Xstrata Plc's half-year results reflected a strong earnings performance, with EBIT up by 83% to $1.95 billion and acquisitions and developments completed on budget, despite disproportionately high inflation and cost increases in mining.
Australian thermal coal saleable production for the first half of 2006 was 19.8 million tonnes, 1.8Mt more than the same period last year. Xstrata Coal said the increase was driven by the commencement of production at Rolleston in Queensland and the start-up of Ravensworth West in New South Wales.
Coking coal production for the first half of 2006 increased by 11% on the corresponding period to 2.7Mt.

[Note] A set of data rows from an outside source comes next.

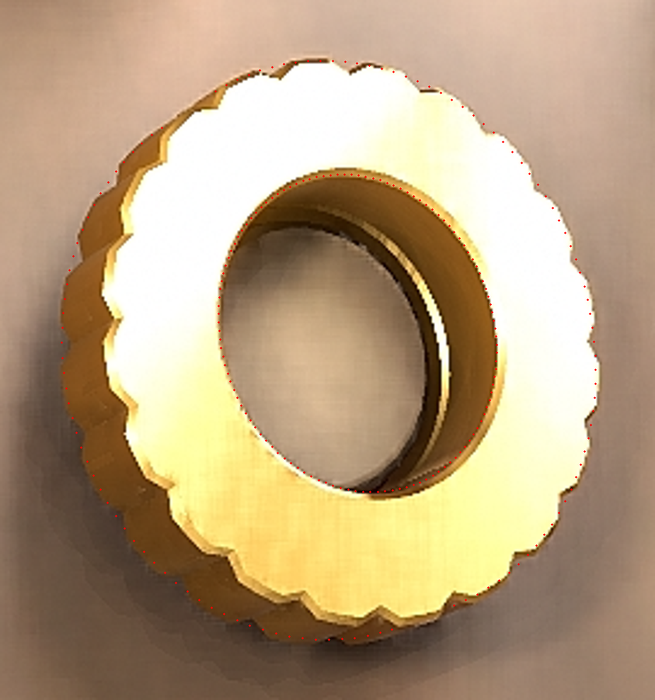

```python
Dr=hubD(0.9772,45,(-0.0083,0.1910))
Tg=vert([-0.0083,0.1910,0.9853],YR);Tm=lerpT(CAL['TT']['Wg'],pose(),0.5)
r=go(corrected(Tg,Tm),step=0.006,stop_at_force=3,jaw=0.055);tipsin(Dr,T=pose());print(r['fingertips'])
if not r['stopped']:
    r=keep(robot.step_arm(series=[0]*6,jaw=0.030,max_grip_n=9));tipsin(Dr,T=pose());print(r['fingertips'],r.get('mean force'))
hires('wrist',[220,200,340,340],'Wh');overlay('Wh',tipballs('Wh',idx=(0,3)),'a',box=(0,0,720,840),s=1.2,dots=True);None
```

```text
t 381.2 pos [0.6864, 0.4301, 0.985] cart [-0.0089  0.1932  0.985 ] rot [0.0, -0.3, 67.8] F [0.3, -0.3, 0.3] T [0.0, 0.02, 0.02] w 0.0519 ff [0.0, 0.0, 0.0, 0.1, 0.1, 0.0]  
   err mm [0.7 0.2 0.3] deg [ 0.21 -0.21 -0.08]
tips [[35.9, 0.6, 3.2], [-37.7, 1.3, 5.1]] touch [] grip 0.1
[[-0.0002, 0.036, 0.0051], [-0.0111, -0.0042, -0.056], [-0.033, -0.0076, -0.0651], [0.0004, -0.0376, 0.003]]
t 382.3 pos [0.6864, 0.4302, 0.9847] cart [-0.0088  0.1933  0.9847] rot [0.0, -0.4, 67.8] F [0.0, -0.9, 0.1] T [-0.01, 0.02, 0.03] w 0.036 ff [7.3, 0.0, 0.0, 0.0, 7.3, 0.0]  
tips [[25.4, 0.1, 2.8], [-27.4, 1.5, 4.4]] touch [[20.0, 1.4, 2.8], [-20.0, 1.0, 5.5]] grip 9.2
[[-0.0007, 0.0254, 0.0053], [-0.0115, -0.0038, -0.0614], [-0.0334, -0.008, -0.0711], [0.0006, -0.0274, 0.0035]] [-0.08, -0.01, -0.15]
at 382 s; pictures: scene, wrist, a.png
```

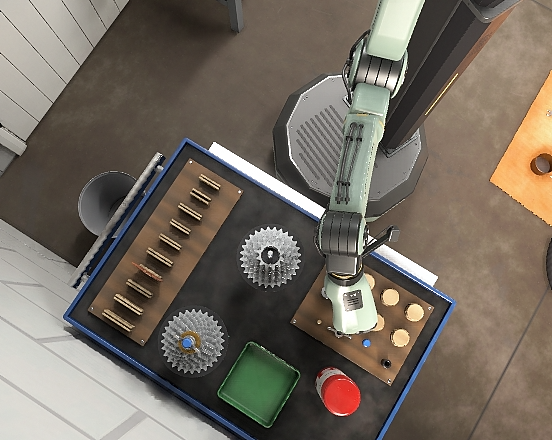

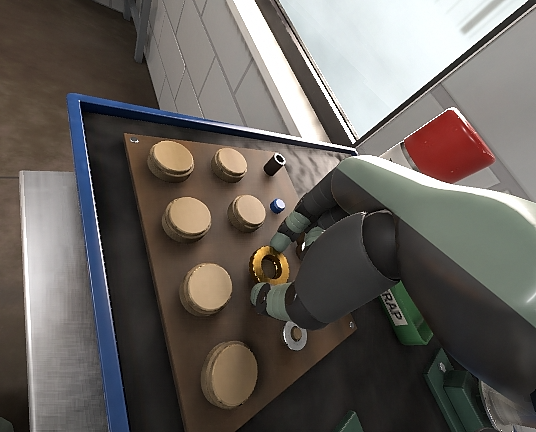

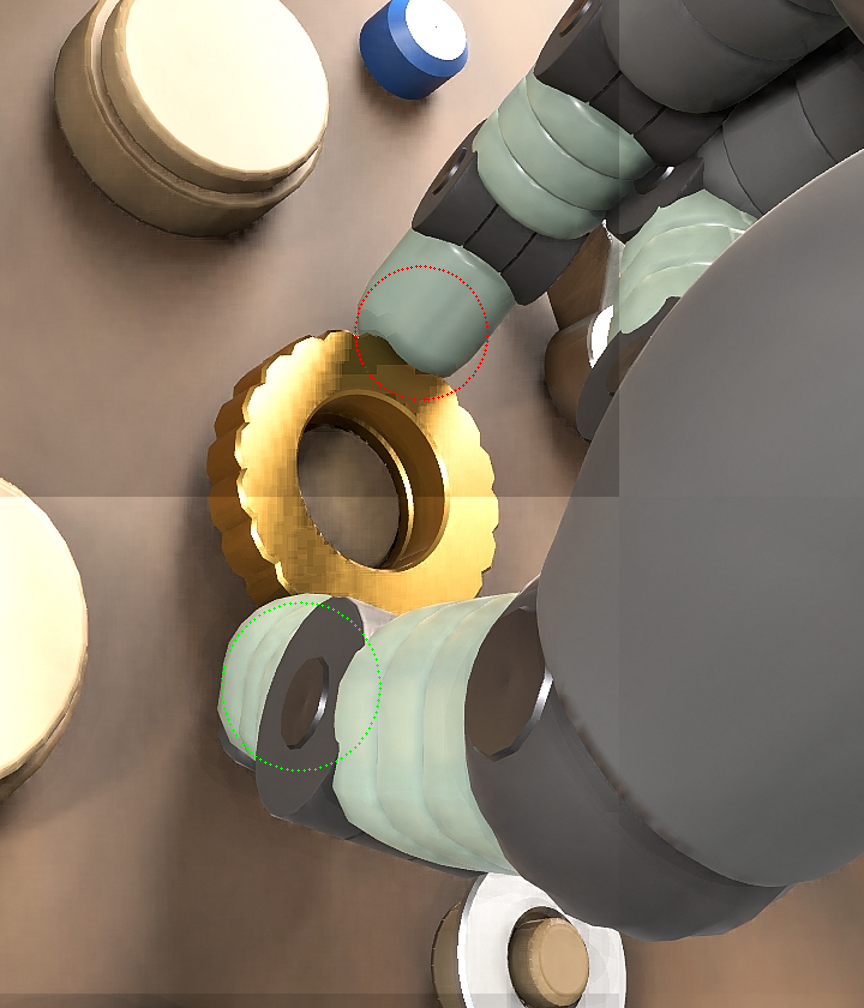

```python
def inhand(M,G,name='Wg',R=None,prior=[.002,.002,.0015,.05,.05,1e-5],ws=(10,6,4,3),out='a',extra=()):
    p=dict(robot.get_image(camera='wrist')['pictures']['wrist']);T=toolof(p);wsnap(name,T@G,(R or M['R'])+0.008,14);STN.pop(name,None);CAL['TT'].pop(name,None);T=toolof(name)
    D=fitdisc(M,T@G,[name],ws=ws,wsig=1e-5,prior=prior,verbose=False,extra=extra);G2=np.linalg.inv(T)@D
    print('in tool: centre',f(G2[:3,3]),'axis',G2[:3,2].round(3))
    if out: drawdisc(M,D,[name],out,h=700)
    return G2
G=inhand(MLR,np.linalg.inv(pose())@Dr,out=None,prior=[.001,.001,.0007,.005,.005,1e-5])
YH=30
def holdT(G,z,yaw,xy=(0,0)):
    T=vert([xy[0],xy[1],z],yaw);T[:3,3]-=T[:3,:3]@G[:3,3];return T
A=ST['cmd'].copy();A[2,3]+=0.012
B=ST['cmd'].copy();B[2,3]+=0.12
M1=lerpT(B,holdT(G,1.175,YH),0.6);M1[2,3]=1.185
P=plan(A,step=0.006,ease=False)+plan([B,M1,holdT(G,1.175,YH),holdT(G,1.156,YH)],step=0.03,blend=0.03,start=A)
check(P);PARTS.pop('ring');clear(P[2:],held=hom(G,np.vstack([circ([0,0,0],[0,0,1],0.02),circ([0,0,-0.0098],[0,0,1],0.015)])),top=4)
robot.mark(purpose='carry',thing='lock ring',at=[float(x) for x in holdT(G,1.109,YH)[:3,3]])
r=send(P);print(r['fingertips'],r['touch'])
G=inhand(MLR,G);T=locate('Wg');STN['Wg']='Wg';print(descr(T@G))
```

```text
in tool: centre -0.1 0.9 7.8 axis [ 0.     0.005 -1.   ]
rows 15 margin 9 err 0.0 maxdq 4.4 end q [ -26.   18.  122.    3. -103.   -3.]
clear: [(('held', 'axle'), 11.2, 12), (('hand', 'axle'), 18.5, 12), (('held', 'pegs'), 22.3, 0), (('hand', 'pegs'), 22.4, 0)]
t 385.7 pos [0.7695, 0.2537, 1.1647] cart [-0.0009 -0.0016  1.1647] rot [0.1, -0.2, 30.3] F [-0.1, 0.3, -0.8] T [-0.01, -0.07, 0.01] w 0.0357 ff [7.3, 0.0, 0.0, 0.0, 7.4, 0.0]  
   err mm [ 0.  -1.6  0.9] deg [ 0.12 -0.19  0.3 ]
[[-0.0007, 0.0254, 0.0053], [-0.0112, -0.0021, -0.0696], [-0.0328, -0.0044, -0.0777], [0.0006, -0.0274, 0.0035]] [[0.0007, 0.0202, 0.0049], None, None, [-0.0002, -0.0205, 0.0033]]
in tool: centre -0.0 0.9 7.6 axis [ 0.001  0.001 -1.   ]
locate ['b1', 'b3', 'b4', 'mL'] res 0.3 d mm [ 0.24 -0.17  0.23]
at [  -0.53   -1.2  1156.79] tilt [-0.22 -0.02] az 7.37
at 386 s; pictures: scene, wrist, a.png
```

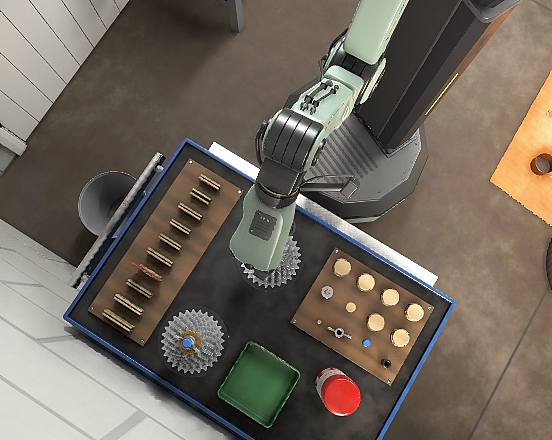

This was mainly due to increased production at Oaky No. 1 following the commencement of a second longwall unit in December 2005.
Xstrata chief executive Mick Davis said the Beltana mine continued to operate at a managed rate of 7Mt per annum maintaining its position as the most productive underground operation in Australia, while the Ulan opencut remains the most productive opencut mine in New South Wales.
“Longwall production at the Newlands Northern Underground also commenced during the period and replaced production from the Southern Underground, which closed in September 2005,” Davis said.
The majority of Xstrata Coal’s Australian thermal coal export sales continue to be sold into the Asian market – in particular Japan, Taiwan and Korea. Sales have also been maintained into the Mexican market, with further diversification into China, the Philippines and Chile.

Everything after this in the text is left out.